Siamo quest’oggi chiaro che si spegne – Francesco Scarabicchi

 
 
Biglietto di settembre
 
«Questa pioggia che senti
giovane lungo i muri
 
picchia, se fai silenzio,
ai nostri vetri,
 
bagna inferriate e foglie,
crolla dalle grondaie,
 
allaga il buio,
cancella ponti e polvere
 
e scompare.»
 
 
 
 
Prologo
 
Sanguina a me di fianco l’ora bianca,
ospita un altro inverno, non capisce
come ancora si ostini, in tanta neve,
a rassegnarsi al mondo, al suo crudele
volgere in niente il niente, dileguando
oltre il vuoto dei giorni, in un addio
di bisbigli caduti nella luce.
 
 
 
 
2
 
«Della perduta vita non so niente,
ché sempre se ne va per chissà dove,
 
resa o voltata a un angolo del giorno,
mesi che può la notte cancellare
 
sulla soglia gelata del mattino.
Non c’è altro che adesso e adesso ancora:
 
se appena lo pronunci si dissolve
in un adesso che non è più niente.
 
Siamo quest’oggi chiaro che si spegne,
luce che lascia gli occhi con dolcezza,
 
uomini che di spalle vanno piano,
seguito della storia, sogno, nube,
 
ombre che di ogni età fanno silenzio,
onde che si cancellano nel mare. »
 
 

(Francesco Scarabicchi, “L’esperienza della neve”, Donzelli, 2003)

 
 

In questi testi di Francesco Scarabicchi si assiste a un’analisi della provvisorietà e della natura sfuggente e impermanente del mondo e dei suoi fenomeni, che parte dagli elementi circostanti fino ad aderire all’esistenza e alla vita dell’uomo, tentando di recuperare una possibilità di senso nel valore dell’attimo, mutevole ed evanescente, ma pur sempre prezioso.

Nel primo testo è la pioggia, “che senti giovane lungo i muri”, a tratteggiare il mondo che scorre istantaneo, bagnando “inferriate e foglie”, cancellando “ponti e polvere”, allagando “il buio” per, infine, scomparire.

L’accostamento dell’aggettivo “giovane” a un elemento liquido, pervasivo, rappresenta un simbolo di quella natura incosciente della giovinezza, che riesce a condizionare il mondo circostante, riempiendo l’apparente vuoto di direzione e di sentimento (“il buio”), conseguenza della ragione e della consapevolezza – ed è in ogni caso destinata a scomparire, come la pioggia, lasciando appena una traccia provvisoria del suo passaggio.

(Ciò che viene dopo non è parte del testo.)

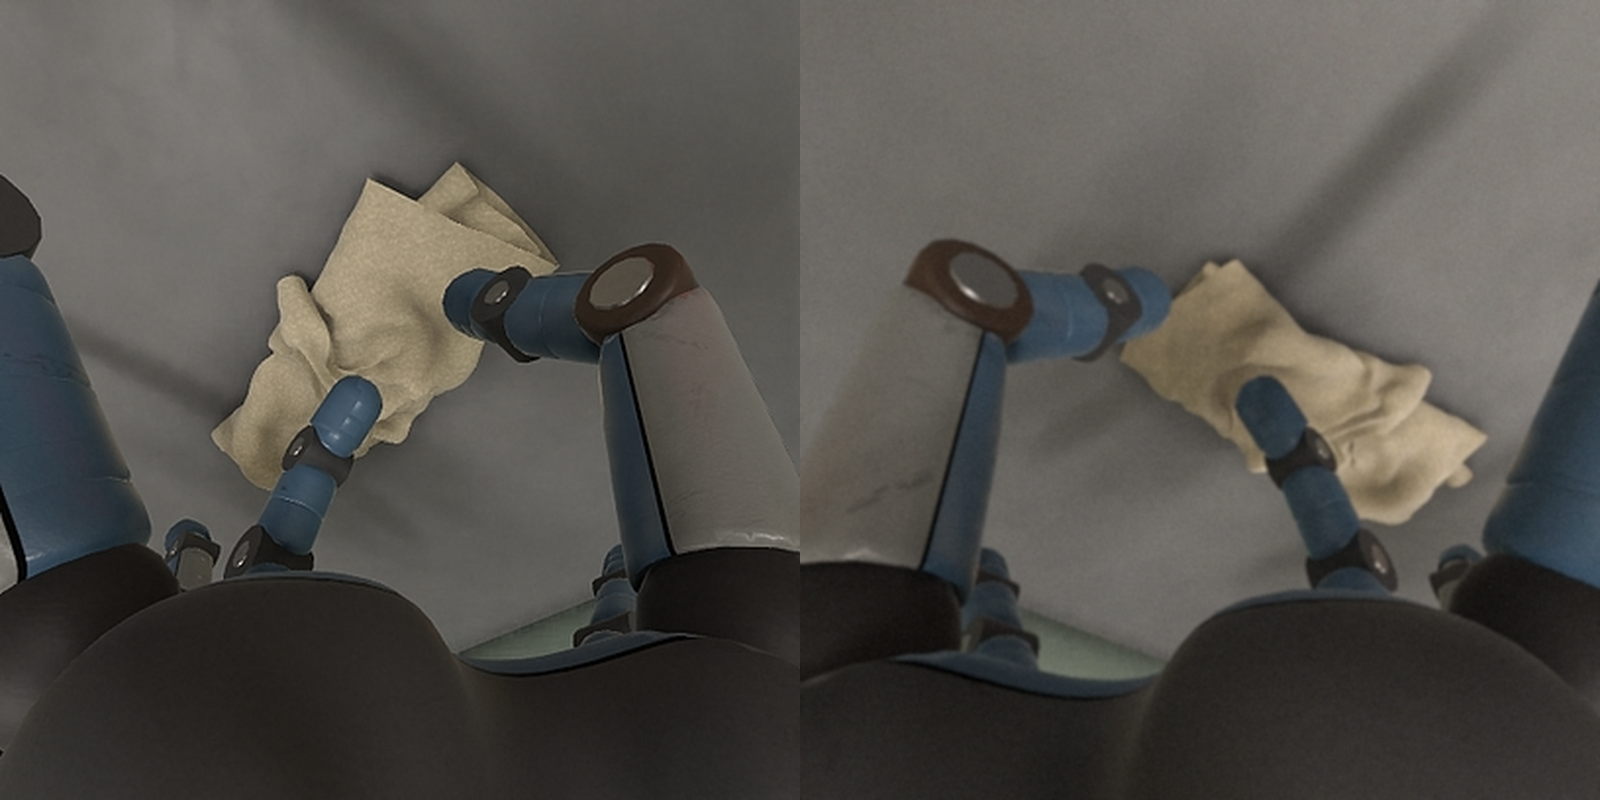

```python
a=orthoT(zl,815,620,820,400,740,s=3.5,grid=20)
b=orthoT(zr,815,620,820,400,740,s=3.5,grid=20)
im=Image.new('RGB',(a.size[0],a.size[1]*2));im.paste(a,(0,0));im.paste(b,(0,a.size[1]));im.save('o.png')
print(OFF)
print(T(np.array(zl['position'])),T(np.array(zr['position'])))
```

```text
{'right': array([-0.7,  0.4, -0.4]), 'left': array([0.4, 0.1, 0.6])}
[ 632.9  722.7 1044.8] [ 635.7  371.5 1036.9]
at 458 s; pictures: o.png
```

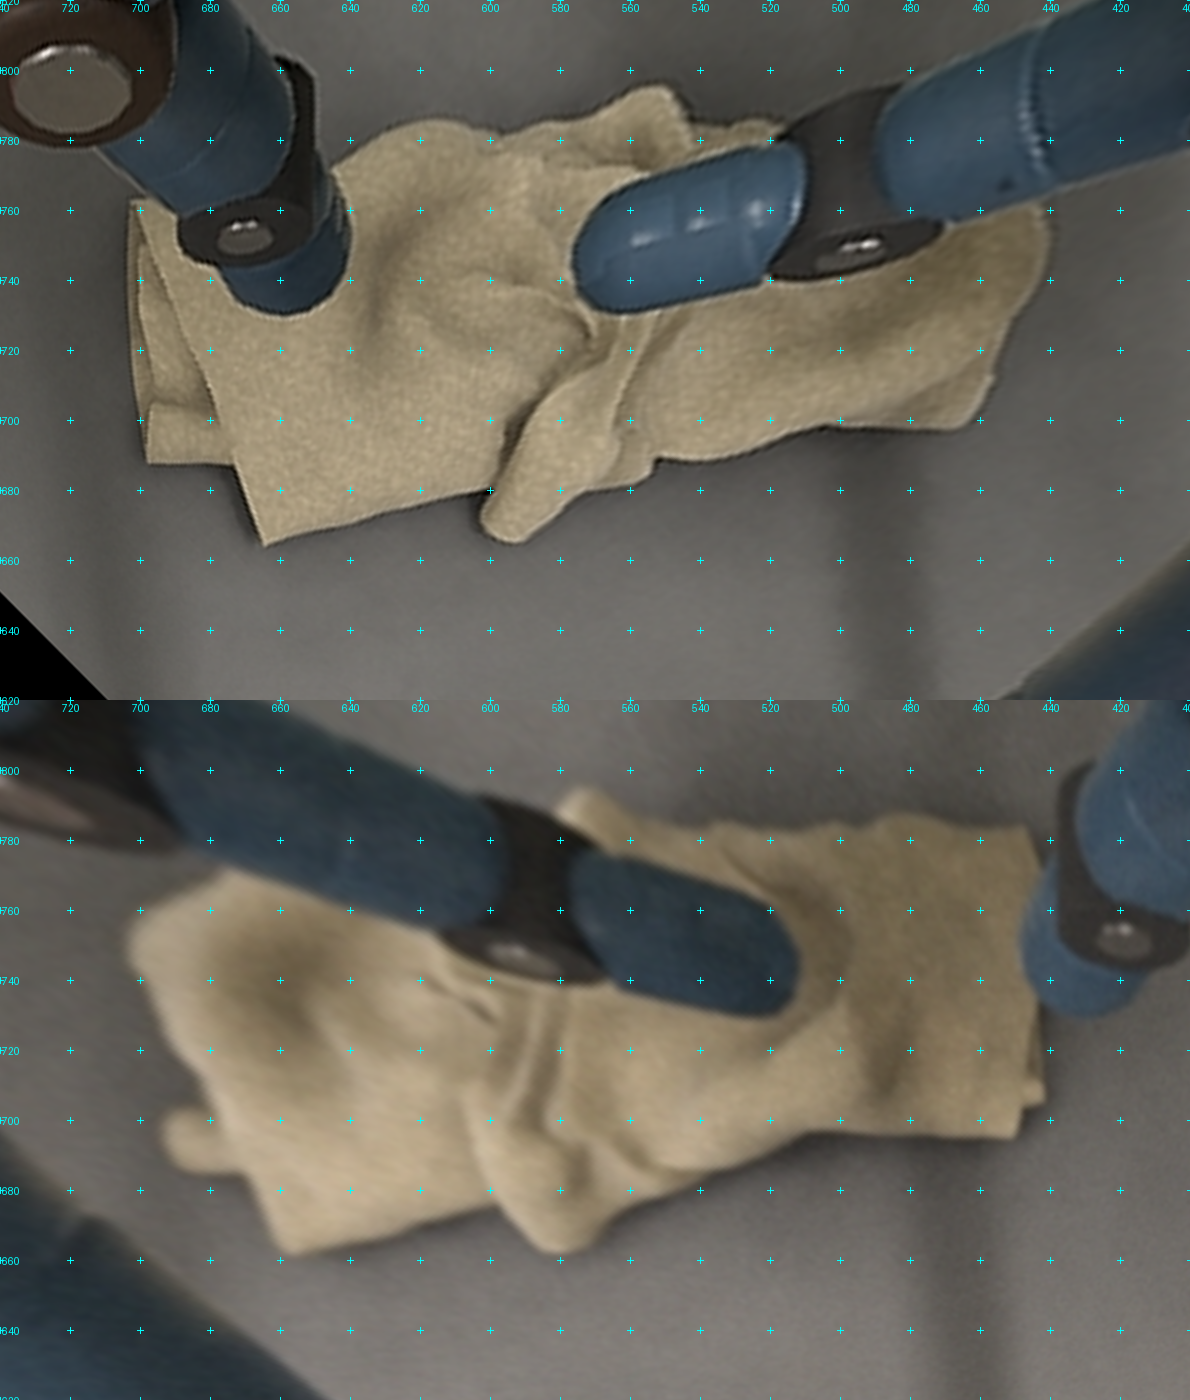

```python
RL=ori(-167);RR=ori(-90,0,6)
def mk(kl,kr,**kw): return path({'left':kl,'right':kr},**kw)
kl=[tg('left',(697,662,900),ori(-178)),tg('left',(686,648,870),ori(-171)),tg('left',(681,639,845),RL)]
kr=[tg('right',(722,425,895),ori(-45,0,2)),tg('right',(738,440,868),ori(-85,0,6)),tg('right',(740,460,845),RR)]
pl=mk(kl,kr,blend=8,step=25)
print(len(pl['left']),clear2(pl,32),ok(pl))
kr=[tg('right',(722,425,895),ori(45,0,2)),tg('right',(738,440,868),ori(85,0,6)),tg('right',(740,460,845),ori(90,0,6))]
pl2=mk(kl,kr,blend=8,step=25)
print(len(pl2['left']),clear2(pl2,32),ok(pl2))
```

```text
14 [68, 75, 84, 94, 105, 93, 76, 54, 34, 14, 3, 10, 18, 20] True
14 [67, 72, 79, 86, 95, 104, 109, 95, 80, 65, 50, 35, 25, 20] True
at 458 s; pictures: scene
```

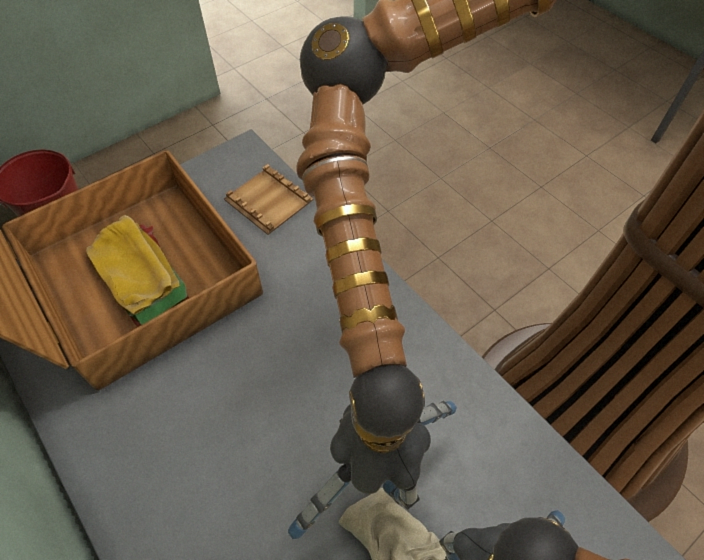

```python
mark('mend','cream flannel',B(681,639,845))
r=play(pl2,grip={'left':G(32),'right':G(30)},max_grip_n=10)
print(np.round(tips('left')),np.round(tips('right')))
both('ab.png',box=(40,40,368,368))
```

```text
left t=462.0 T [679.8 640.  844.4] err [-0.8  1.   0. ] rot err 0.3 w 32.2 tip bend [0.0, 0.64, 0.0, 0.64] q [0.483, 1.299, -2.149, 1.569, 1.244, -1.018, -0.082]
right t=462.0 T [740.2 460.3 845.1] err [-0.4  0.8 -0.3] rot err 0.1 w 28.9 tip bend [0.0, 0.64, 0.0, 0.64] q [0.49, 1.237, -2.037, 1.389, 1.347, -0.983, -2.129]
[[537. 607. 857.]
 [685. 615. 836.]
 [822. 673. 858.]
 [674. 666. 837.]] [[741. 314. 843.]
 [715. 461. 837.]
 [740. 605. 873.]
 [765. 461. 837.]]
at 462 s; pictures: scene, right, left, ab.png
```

Nel secondo testo sono l’inverno e la neve a diventare simbolo del tempo che cancella ogni traccia del nostro esserci, dei nostri ricordi, annientando la sequela dei nostri attimi in un bianco indistinto e silenzioso.

Questa testimonianza è resa non senza dolorosa partecipazione (“Sanguina a me di fianco l’ora bianca”), ribadendo la ciclicità ineluttabile del fenomeno (“un altro inverno”): Scarabicchi si chiede come sia possibile, “in tanta neve … rassegnarsi al mondo … al suo crudele / volgere in niente il niente, dileguando / oltre il volgere dei giorni, in un addio / di bisbigli caduti nella luce”.

Quella che appare come un’amara resa allo svanire continuo ed irrecuperabile dei momenti più cari e preziosi, si risolve però in una celebrazione dell’attimo, dell’istantaneità provvisoria del vivere, in cui precipitarsi con consapevole e rinnovata incoscienza, per trarre la linfa preziosa dell’ora e ricongiungersi all’universalità impersonale del divenire, perché “non c’è altro che adesso e adesso ancora: / se appena lo pronunci si dissolve / in un adesso che non è più niente.”

Nonostante “della perduta vita” non si sappia nulla, se non che la notte può cancellarla in un istante, “sulla soglia gelata del mattino”, e anche il futuro sia imprevedibile (“sempre se ne va per chissà dove”), Scarabicchi ci ricorda che “Siamo quest’oggi chiaro che si spegne / luce che lascia gli occhi con dolcezza … onde che si cancellano nel mare”.

Ed è in quest’accettazione della natura impermanente del nostro tempo, della provvisorietà nella nostra identità e coscienza, nell’accettazione del ricongiungersi del particolare all’universale, dell’attimo al tempo, delle “onde” al “mare”, che è possibile trovare una prospettiva di senso, una “dolcezza”, senza avvertire lo sgretolarsi dei ricordi e degli attimi come un’emorragia di significato, ma come una caratteristica naturale e preziosa dell’esistere.